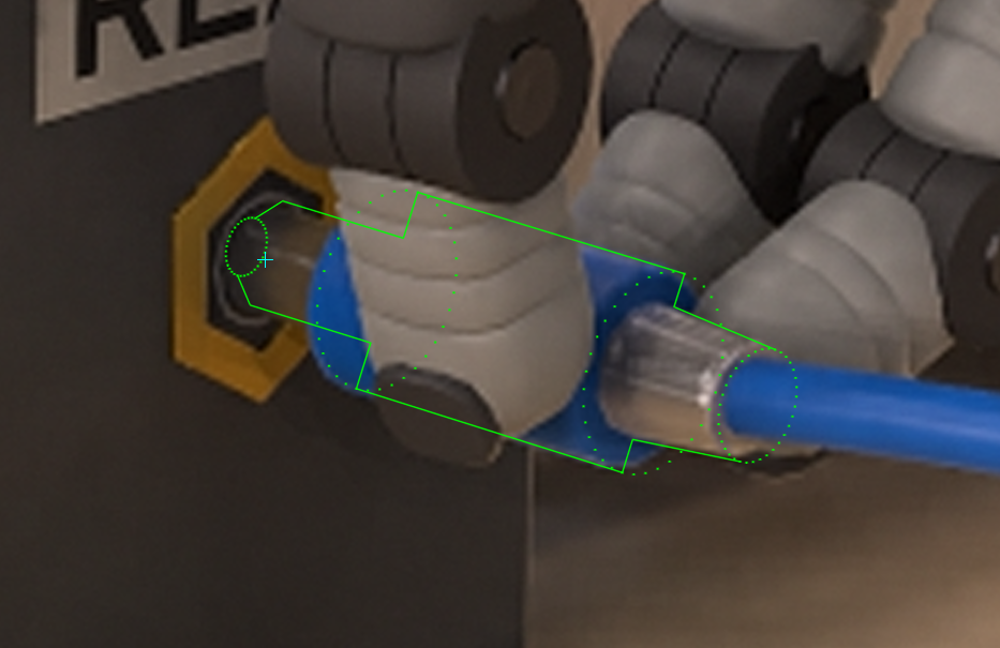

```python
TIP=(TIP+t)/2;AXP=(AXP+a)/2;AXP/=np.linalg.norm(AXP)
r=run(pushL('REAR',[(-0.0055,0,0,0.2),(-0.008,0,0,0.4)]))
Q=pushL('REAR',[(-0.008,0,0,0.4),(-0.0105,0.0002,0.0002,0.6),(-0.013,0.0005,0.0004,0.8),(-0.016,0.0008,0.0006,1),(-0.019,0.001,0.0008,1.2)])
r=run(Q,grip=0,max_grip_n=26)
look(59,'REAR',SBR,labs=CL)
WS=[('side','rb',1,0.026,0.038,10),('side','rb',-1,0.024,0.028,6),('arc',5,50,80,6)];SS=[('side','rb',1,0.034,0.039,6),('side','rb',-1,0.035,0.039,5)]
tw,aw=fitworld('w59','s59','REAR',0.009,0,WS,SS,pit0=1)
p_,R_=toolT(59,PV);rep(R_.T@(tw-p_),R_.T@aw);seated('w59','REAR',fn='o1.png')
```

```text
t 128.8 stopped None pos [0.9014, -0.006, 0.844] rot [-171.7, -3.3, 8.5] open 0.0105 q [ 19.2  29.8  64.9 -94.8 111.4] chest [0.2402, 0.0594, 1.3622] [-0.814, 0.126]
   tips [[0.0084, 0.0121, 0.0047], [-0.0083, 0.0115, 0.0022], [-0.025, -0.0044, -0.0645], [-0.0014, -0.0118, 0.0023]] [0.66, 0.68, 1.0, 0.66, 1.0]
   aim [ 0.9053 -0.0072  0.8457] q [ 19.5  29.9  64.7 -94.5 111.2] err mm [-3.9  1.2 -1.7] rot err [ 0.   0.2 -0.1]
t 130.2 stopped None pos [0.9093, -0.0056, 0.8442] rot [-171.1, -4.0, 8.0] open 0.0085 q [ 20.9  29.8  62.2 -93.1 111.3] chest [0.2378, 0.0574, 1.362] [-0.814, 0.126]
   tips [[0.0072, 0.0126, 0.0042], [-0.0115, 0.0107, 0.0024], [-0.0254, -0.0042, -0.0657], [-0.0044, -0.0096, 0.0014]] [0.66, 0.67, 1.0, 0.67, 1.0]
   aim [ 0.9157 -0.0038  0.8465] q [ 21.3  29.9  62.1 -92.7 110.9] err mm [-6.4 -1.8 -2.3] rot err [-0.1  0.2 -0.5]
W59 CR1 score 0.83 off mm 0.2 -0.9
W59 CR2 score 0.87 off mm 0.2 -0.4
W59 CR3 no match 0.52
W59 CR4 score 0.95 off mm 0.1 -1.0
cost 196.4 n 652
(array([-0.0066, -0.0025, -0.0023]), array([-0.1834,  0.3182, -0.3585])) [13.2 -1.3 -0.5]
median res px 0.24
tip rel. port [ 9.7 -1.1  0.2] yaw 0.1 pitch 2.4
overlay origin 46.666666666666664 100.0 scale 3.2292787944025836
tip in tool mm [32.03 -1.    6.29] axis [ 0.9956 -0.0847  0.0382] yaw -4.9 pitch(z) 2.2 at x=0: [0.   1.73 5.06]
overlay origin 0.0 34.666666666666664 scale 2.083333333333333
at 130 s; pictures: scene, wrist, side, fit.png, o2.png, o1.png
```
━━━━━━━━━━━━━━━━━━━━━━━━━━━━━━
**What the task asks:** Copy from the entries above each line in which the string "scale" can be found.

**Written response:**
overlay origin 46.666666666666664 100.0 scale 3.2292787944025836
overlay origin 0.0 34.666666666666664 scale 2.083333333333333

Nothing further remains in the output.